Will Baldwin shooting lead to criminal charges or lawsuits?

Los Angeles (AFP) – As the chain of events that led to actor Alec Baldwin fatally shooting a cinematographer becomes clearer, the question remains: who, if anyone, will be held responsible for the death of Halyna Hutchins?


No arrests have been made, but prosecutors have not yet ruled out criminal charges against those involved in the tragedy that struck the set of low-budget Western film "Rust" in New Mexico last Thursday.

Legal experts told AFP that in theory, prosecutors could explore two avenues for charging Baldwin: as the actor who pulled the trigger during a rehearsal or as a producer of the film.

While many facts about the shooting have not yet been established, all agreed that Baldwin is unlikely to be seen as criminally liable for discharging the weapon.

Baldwin was handed the gun by assistant director Dave Halls, who announced that the weapon was safe, using the industry lingo "cold gun."

"He appears to have reasonably believed that this was not a loaded weapon," said University of Southern California law professor Gregory Keating.

Involuntary manslaughter would require proof of reckless conduct.

"Alec Baldwin does not appear to have a whole lot of liability... the further you get from the person who's in charge of the gun, the less likely," criminal defense lawyer Richard Kaplan, of Kaplan Marino, told AFP.

Baldwin has said in a statement that he is "fully cooperating with the police investigation to address how this tragedy occurred."

Meanwhile, "Rust" has 12 credited producers and executive producers, including Baldwin.

In Hollywood, such a title can mean anything from the person with ultimate authority on set to someone who helped to raise money early on in a movie's production.

It is not yet clear which of those dozen individuals was making on-the-ground decisions about hiring crew and enforcing safety conditions, or the extent of Baldwin's role in those outcomes.

The production company has not responded to repeated AFP requests for comment.

"I personally feel [Baldwin] would probably be too far removed," said Kaplan.

"When you're an A-list actor generally, and you get a producer's credit, it doesn't mean you have enhanced responsibilities of a line producer... it's really just for economic reasons."

"He just looks like a passive investor as a producer," agreed Keating.

'Not personal'

Separate from the criminal investigation, the experts said it is highly likely that Hutchins' family and director Joel Souza, who was also injured in the shooting, will sue.

Lawsuits would likely target the film's production company, Baldwin and the other producers, as well as "anybody who remotely came into contact with the gun," said legal consultant Bryan Sullivan.

"I anticipate that everybody's going to be sued," he said.

Baldwin is likely to be named in any civil action because of his deep pockets, and because his fame would help draw media coverage, according to Sullivan.

"I doubt the assistant director has substantial wealth, so a plaintiff's lawyer would definitely want to name Alec Baldwin to get the money in there," he added.

But legal experts pointed to others involved in the tragedy who could potentially be named, including armorer Hannah Gutierrez-Reed and Halls.
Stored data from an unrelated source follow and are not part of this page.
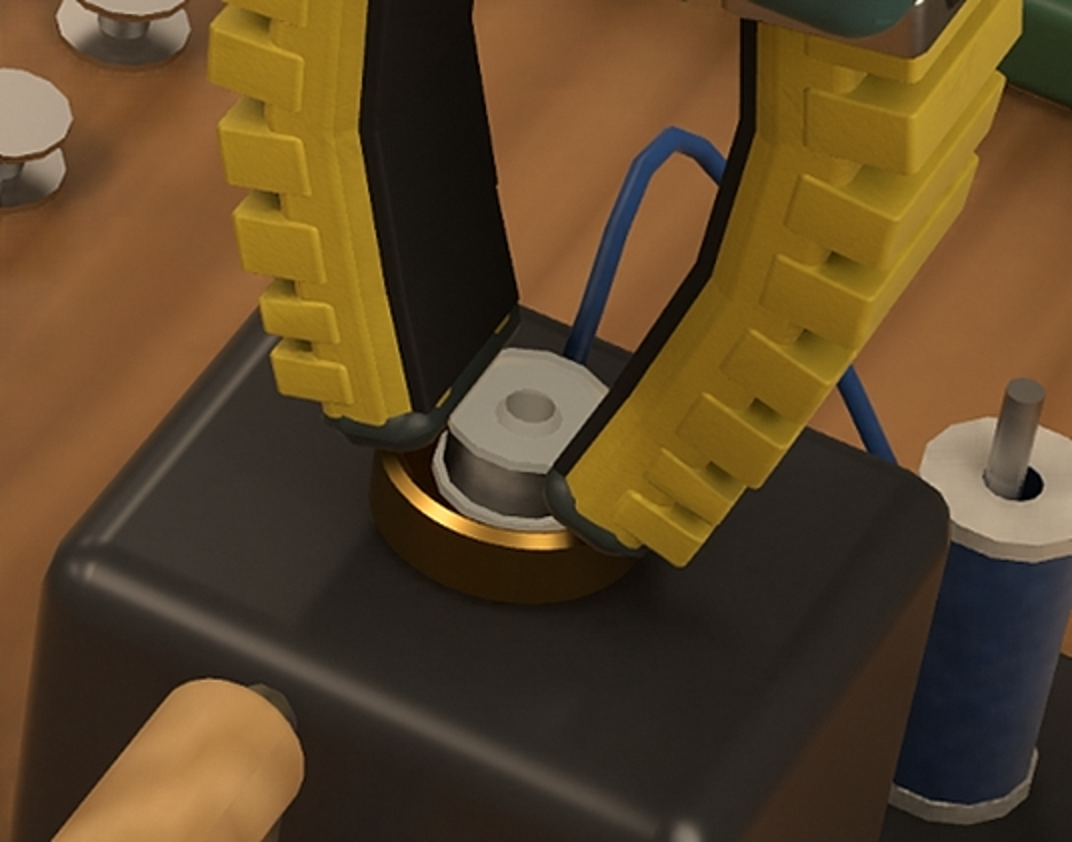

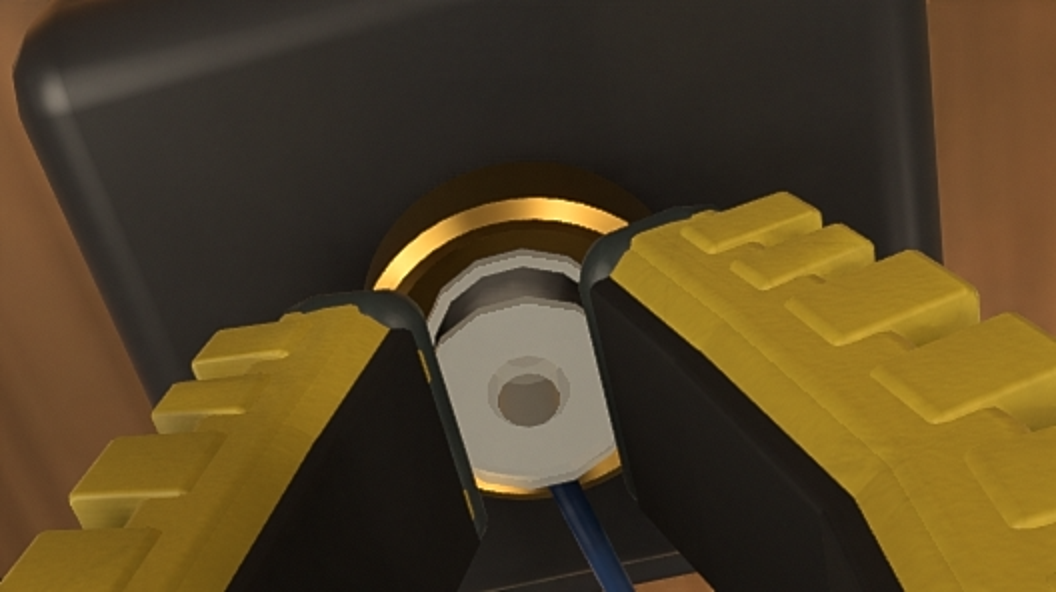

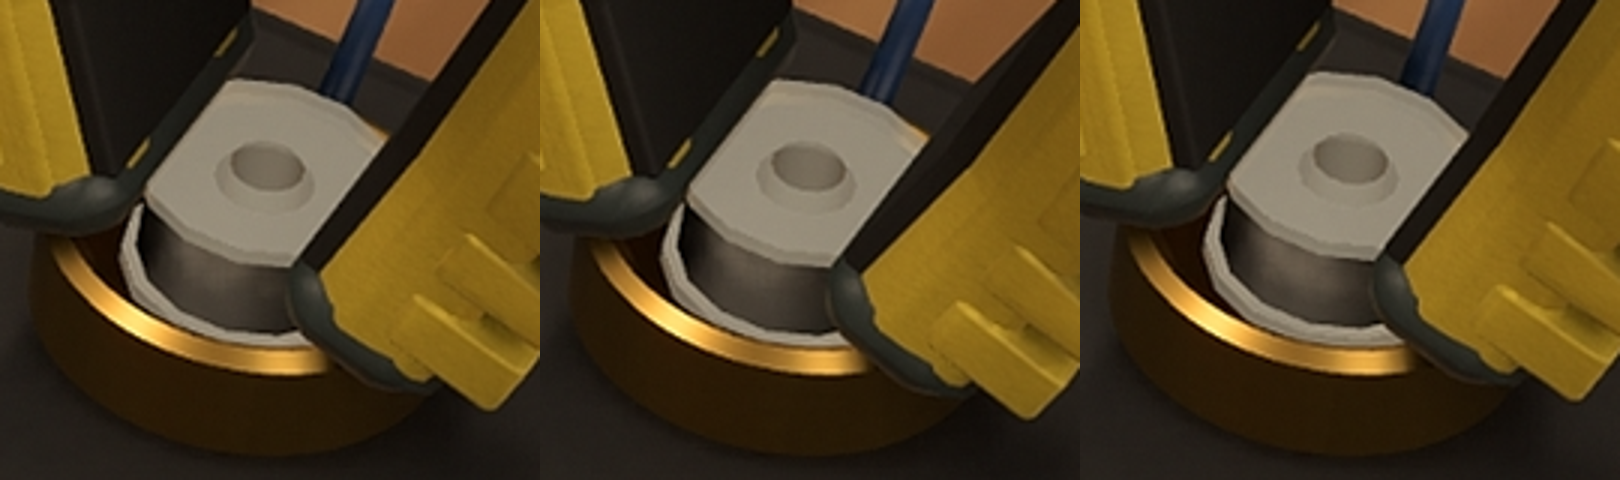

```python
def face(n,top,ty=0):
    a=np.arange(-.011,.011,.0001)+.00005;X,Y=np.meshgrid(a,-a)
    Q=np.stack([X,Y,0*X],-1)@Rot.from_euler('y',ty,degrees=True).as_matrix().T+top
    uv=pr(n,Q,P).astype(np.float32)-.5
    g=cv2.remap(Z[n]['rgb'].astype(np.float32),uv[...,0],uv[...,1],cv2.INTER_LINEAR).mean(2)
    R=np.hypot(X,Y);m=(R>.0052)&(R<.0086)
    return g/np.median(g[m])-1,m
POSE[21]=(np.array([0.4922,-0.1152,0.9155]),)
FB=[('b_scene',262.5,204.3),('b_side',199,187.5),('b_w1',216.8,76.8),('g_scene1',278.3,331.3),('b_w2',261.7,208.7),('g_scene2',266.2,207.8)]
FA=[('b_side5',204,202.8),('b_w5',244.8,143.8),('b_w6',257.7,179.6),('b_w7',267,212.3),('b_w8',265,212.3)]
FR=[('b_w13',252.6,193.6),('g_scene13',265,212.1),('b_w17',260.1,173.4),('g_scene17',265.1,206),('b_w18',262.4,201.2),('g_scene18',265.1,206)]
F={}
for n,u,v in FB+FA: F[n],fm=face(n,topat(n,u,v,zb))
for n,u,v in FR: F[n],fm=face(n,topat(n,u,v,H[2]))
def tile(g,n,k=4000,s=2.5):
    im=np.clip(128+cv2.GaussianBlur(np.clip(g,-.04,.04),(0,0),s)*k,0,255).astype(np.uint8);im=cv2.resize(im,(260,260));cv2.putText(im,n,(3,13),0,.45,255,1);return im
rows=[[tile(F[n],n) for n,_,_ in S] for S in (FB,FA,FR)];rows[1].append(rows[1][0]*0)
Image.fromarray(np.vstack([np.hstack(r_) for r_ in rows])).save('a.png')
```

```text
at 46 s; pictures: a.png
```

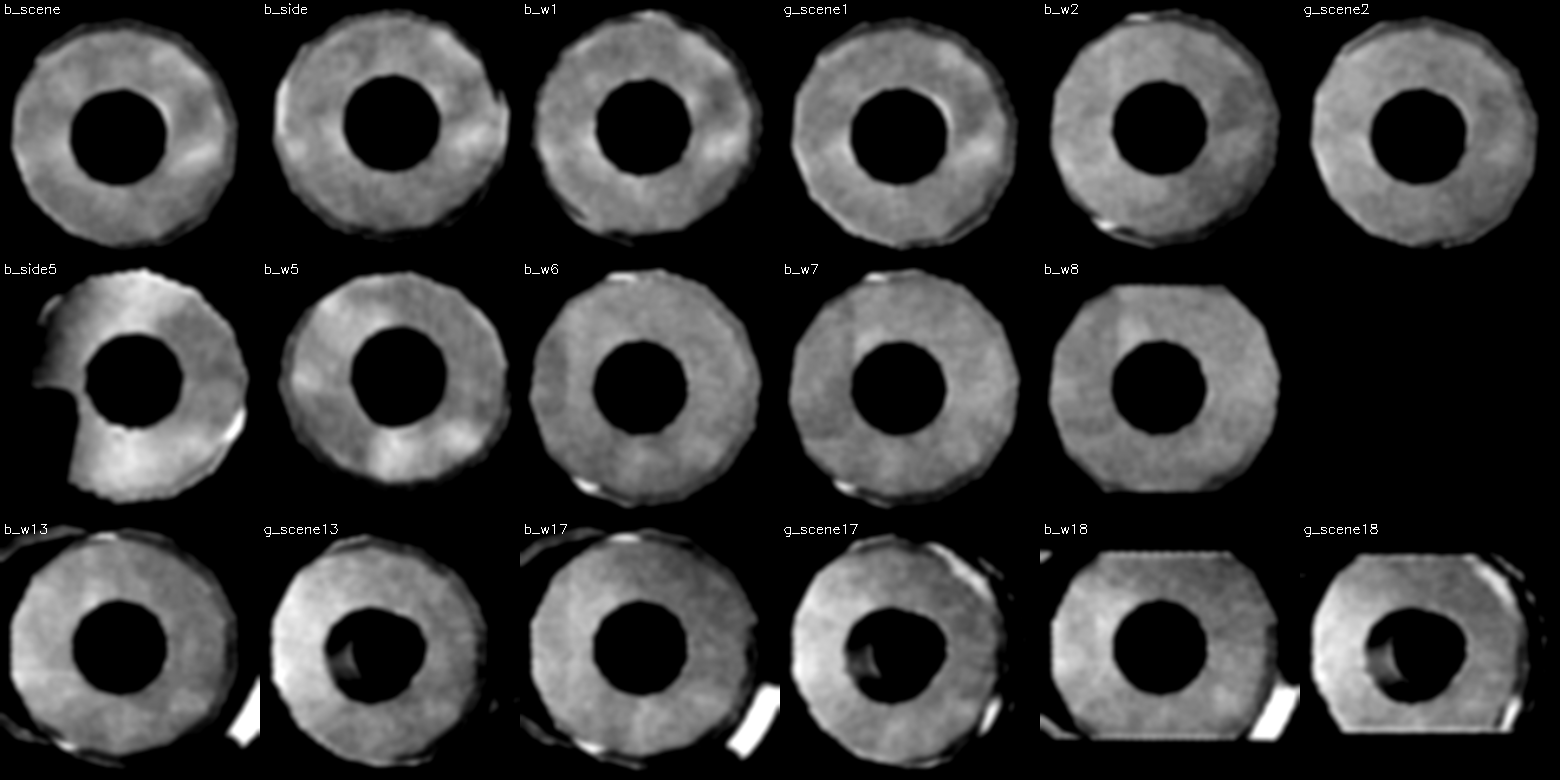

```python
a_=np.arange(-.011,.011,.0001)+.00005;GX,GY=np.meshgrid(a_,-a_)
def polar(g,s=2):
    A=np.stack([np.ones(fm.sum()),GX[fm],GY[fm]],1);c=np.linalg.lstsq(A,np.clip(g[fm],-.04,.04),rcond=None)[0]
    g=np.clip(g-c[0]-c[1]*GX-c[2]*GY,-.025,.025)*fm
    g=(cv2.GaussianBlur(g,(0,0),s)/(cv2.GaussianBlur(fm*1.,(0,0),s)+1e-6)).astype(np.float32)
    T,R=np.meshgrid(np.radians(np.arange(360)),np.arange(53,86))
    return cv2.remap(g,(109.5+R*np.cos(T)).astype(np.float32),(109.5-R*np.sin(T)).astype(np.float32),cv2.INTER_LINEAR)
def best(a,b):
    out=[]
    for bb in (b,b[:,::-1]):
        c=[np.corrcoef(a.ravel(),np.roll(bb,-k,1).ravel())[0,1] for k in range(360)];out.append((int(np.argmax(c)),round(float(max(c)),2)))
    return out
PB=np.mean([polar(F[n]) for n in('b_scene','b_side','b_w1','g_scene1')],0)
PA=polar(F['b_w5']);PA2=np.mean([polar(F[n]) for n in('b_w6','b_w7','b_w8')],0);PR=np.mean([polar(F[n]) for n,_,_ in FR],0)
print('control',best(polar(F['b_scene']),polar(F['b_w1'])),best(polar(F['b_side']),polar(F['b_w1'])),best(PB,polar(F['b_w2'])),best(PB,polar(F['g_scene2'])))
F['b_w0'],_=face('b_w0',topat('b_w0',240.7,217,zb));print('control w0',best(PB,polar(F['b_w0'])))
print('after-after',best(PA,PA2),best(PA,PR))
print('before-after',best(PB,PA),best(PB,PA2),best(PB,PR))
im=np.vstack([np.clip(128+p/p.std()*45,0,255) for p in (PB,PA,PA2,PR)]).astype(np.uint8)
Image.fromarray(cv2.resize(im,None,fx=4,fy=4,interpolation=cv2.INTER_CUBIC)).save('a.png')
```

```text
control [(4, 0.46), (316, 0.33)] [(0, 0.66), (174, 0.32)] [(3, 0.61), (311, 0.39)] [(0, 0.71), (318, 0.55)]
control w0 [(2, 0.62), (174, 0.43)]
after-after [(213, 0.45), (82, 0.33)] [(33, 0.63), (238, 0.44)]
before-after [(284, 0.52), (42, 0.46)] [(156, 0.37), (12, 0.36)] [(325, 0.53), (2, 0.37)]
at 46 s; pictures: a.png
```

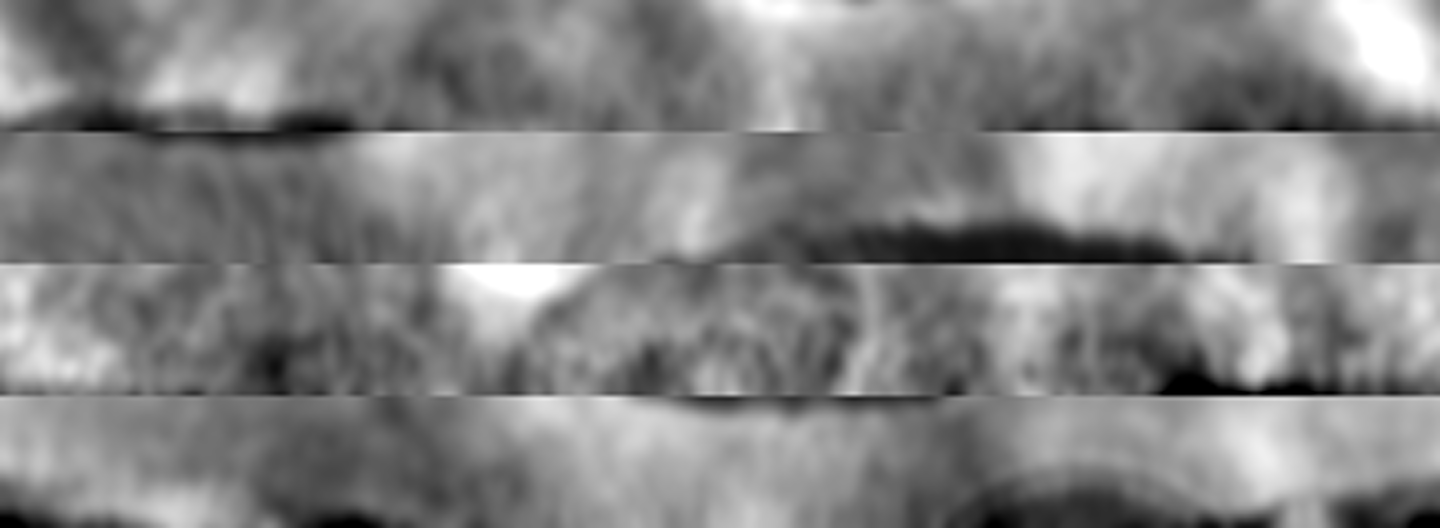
The role of armorer involves supplying and keeping weapons safe on set, ensuring that they are accounted for at all times, and locked away when not in use.

Entertainment trade website The Wrap reported that crew members had been using the weapons just hours before Hutchins was killed.

Neither Gutierrez-Reed nor Halls could be reached for comment.

Beyond those handling the weapons, the apparent failure of any producer to address on-set safety concerns means all involved are "getting opened up to liability for their own negligence," said Keating.

"Rust" crew members had complained about lax on-set protocols, and a gun was mistakenly fired at least twice on set in the days before Hutchins' death, multiple US outlets reported.

Ultimately, for any lawyer representing the family of the deceased, the target of the civil action is "not personal," said Kaplan.

"They're just trying to get as much as they can for the family."